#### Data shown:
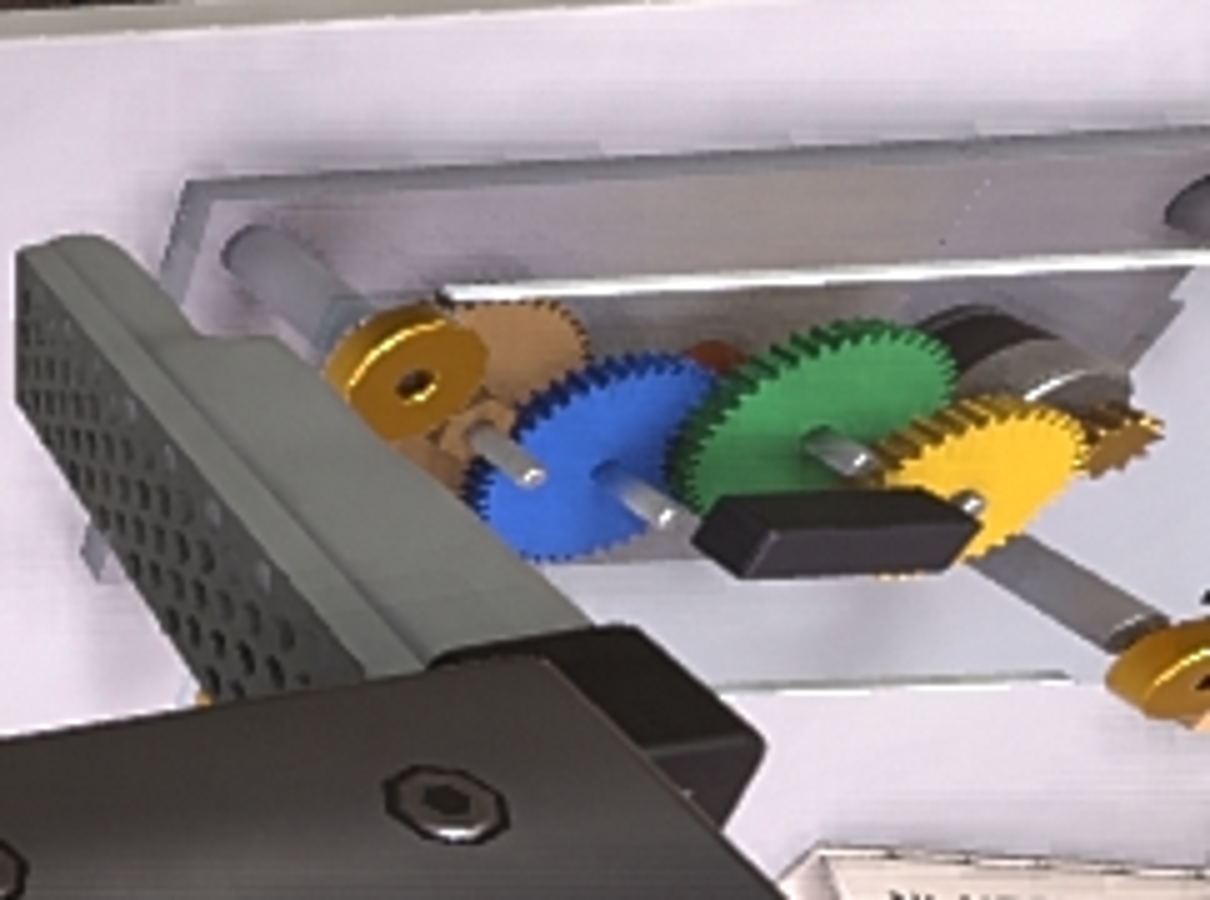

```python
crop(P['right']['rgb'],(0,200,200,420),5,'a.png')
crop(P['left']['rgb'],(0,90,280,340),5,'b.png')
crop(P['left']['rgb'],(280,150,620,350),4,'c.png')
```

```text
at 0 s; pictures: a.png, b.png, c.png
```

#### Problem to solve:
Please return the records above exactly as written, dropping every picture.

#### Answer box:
```python
crop(P['right']['rgb'],(0,200,200,420),5,'a.png')
crop(P['left']['rgb'],(0,90,280,340),5,'b.png')
crop(P['left']['rgb'],(280,150,620,350),4,'c.png')
```

```text
at 0 s; pictures: a.png, b.png, c.png
```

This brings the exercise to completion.